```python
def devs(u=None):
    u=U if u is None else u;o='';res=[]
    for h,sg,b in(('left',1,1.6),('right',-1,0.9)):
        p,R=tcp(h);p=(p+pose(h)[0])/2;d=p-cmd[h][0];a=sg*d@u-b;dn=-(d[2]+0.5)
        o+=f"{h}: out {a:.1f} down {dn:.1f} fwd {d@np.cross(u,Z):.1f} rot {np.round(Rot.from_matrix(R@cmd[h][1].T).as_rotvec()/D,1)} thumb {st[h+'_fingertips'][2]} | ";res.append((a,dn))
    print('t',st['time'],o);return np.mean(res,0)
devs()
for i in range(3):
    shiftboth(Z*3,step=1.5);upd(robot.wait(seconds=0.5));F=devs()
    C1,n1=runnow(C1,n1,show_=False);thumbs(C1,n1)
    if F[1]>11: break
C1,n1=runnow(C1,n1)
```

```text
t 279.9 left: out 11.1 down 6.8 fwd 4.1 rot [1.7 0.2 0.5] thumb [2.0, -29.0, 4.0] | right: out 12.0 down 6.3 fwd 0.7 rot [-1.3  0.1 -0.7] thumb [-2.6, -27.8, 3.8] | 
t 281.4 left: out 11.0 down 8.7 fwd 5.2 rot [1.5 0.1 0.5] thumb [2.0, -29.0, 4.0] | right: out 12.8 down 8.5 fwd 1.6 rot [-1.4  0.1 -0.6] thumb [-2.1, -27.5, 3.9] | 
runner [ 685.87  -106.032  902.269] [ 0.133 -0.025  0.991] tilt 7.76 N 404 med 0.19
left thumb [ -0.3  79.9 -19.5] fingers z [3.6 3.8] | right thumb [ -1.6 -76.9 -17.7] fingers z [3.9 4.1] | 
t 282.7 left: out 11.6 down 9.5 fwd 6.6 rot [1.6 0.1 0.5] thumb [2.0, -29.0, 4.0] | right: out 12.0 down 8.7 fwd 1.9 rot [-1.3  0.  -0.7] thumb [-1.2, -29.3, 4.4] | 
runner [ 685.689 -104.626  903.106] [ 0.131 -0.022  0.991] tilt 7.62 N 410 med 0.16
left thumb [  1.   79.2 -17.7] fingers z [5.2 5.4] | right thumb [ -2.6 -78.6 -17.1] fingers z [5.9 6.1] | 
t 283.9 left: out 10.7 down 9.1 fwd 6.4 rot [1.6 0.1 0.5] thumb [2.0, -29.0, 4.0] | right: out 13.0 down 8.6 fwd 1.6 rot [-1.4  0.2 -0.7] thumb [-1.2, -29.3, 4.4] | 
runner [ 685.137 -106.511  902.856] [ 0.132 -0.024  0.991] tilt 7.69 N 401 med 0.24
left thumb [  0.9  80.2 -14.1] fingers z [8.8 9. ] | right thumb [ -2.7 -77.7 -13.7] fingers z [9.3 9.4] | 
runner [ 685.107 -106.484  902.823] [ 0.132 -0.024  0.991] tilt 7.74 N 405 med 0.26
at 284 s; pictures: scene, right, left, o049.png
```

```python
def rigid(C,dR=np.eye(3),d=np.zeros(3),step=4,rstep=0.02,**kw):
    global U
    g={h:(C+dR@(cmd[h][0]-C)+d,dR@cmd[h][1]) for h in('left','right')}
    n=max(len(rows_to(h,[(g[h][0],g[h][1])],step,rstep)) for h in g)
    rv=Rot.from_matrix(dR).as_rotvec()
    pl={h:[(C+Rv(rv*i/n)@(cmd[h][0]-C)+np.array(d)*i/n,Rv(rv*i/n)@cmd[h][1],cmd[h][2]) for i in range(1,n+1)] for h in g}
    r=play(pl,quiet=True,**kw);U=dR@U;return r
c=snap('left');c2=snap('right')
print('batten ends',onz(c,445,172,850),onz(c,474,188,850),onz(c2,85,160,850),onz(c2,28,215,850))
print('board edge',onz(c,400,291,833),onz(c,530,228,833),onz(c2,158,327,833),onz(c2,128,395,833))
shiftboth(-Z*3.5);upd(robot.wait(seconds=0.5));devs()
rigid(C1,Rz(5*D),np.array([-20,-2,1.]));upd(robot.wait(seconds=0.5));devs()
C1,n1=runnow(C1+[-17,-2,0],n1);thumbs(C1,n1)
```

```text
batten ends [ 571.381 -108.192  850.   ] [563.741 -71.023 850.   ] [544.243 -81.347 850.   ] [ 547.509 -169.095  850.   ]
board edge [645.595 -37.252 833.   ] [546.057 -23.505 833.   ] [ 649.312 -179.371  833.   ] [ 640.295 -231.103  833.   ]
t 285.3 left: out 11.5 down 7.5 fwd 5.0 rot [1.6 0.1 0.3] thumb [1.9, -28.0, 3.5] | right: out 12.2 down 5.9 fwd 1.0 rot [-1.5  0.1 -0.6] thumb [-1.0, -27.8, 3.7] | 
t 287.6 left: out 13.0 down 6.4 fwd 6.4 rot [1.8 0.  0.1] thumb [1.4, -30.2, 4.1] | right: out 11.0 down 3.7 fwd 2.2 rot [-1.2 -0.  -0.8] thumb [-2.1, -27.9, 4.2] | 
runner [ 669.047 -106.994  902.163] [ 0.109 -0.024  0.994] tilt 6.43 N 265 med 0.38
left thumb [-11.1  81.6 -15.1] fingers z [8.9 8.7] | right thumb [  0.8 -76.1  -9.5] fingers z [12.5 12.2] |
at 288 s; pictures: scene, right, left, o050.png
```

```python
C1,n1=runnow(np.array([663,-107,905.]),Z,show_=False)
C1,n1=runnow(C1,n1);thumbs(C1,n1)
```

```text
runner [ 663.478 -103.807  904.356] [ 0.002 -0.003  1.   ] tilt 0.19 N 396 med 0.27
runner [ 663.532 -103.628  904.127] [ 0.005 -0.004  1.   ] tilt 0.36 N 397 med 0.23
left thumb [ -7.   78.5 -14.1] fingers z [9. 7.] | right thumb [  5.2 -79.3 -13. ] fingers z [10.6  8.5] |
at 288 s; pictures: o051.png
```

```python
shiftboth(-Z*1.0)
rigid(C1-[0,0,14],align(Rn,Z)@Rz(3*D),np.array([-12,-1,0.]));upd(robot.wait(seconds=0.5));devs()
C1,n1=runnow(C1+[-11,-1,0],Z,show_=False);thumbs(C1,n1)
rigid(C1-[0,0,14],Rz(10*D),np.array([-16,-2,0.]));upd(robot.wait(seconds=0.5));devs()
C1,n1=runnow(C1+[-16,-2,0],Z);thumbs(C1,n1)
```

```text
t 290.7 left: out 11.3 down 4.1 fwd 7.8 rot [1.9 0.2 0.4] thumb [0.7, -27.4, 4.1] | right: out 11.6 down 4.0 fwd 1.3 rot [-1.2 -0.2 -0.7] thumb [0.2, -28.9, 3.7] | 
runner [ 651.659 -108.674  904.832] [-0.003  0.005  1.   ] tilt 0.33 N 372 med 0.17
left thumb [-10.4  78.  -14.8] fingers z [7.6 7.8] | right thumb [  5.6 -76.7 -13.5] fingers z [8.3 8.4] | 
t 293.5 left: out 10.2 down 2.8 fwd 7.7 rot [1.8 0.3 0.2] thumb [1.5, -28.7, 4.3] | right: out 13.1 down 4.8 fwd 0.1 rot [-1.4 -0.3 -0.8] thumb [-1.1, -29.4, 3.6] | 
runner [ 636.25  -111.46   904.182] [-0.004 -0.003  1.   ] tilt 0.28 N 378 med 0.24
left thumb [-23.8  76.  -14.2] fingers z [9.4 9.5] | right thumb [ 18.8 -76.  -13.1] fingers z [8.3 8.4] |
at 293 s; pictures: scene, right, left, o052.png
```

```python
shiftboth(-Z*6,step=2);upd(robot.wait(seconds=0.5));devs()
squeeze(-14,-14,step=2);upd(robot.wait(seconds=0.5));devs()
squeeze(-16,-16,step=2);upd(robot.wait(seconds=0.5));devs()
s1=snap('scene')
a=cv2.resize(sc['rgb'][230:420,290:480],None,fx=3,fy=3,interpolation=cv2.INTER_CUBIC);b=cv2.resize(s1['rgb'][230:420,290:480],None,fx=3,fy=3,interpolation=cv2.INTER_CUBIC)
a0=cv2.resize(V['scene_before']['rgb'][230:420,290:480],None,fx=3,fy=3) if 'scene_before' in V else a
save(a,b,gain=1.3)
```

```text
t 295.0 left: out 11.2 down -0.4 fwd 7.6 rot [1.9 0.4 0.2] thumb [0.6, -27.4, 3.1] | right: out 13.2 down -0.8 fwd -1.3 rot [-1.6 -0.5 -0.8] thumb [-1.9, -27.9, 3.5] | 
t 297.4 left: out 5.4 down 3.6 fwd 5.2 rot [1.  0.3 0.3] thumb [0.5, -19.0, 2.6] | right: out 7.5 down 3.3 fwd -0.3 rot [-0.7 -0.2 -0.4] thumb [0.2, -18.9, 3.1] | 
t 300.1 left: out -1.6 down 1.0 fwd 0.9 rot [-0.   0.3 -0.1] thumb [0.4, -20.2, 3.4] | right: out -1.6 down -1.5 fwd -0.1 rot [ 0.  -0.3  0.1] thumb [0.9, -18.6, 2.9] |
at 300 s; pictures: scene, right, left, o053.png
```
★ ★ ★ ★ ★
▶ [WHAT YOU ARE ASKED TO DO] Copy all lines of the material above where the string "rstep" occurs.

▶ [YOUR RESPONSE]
def rigid(C,dR=np.eye(3),d=np.zeros(3),step=4,rstep=0.02,**kw):
    n=max(len(rows_to(h,[(g[h][0],g[h][1])],step,rstep)) for h in g)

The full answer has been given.